La expresión “las dos Españas” tiene su origen a principios del siglo XX, especialmente, como hemos visto, en Antonio Machado, y se han propuesto para ella diferentes significados: la España de los liberales y la de los carlistas, la de los progresistas y los conservadores, la España industrializada y más urbanizada y la agrícola y rural, la España popular y la España de los caciques y las élites degeneradas… Esta última clasificación vendría, más o menos, a coincidir con la que, según Ortega, separa la España vital de la España oficial. Concretamente, Antonio Machado, en 1912, hablaba de
“La España de charanga y pandereta,cerrado y sacristía,devota de Frascuelo y de María,(…)Esa España inferior que ora y bosteza,vieja y tahúr, zaragatera y triste;esa España inferior que ora y embiste,cuando se digna usar la cabeza”

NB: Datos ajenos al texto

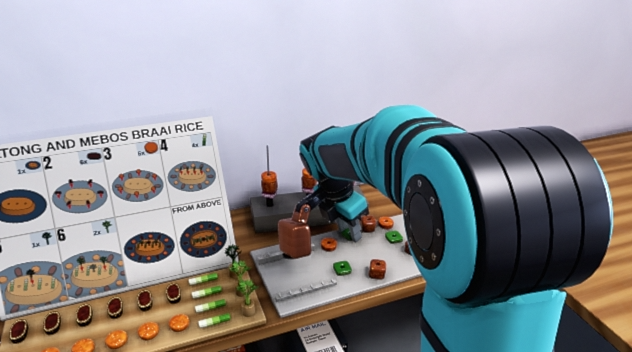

Y la contraponía a esta otra España:
“Mas otra España nace,la España del cincel y de la maza,con esa eterna juventud que se hacedel pasado macizo de la raza.Una España implacable y redentora,España que alboreacon un hacha en la mano vengadora,España de la rabia y de la idea”

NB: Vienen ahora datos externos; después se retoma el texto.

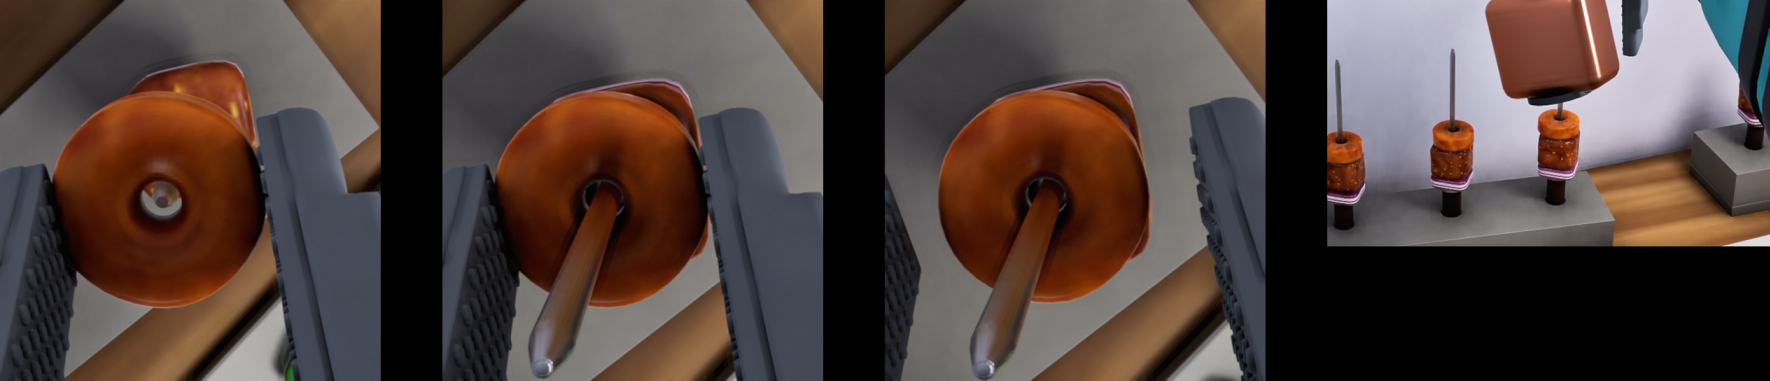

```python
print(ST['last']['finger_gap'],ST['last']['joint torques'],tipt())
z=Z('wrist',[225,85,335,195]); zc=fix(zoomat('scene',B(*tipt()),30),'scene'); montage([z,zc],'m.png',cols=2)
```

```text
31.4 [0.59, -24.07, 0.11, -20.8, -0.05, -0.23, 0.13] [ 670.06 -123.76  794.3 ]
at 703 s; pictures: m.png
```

Sin embargo, todas estas divisiones de España vendrían a ser subsidiarias respecto de la que acabaría consolidándose como la más definitoria, la que surgió de la crisis del 98, y que no tardó en quedar plasmada como aquella que nos divide entre, por un lado, los que siguen (seguimos) respaldando la idea de España, y por otro, los que padecen de hispanofobia. Nada ha resultado finalmente tan disgregador y atentatorio contra nuestra convivencia y nuestra conformación como estado moderno como esta negación de lo español por una gran parte de españoles. La hispanofobia que resultó de la metabolización de la Leyenda Negra por parte de una de las dos Españas se convirtió en el ingrediente básico de nuestros numerosos nacionalismos disgregadores y el que dio pábulo a buena parte de las ideologías que se consideraron a sí mismas progresistas. Tanto aquellos como estas se fundamentaron en una visión en negativo de la historia de España, y fueron recogiendo diversas parcelas o ramales centrífugos de la misma en los que el proyecto en marcha que supone nuestra nación se habría frustrado si aquellos impulsos centrífugos hubieran prevalecido. Ese proyecto en marcha que es la nación española se ha ido realizando sobre el sustrato de una evolución acumulativa que podríamos hacer arrancar de la romanización y que prosiguió con los visigodos. Se trataría de la misma trayectoria histórica en la que más adelante enraizarían los reinos cristianos (españoles) que se enfrentaron a la invasión musulmana, y que dio un paso decisivo con la unificación (reunificación en gran medida) de esos reinos al llegar al trono los Reyes Católicos, y que no hubiera sido posible sin la referencia de la antigua España visigótica. Desde allí, la nación española comenzó a recorrer (no precisamente con agilidad bajo los Austrias) el trayecto que lleva hacia el estado moderno, y que recibió un impulso decisivo a partir de la Ilustración, en el siglo XVIII. Este impulso modernizador estuvo representado en España por los primeros reyes Borbones, y encontró prolongación en el siglo XIX, a pesar de muchas dificultades, gracias al liberalismo. Finalmente, la trayectoria histórica que ha desembocado en la conformación de las sociedades modernas ha debido de pasar por la generalización del libre mercado y la democracia.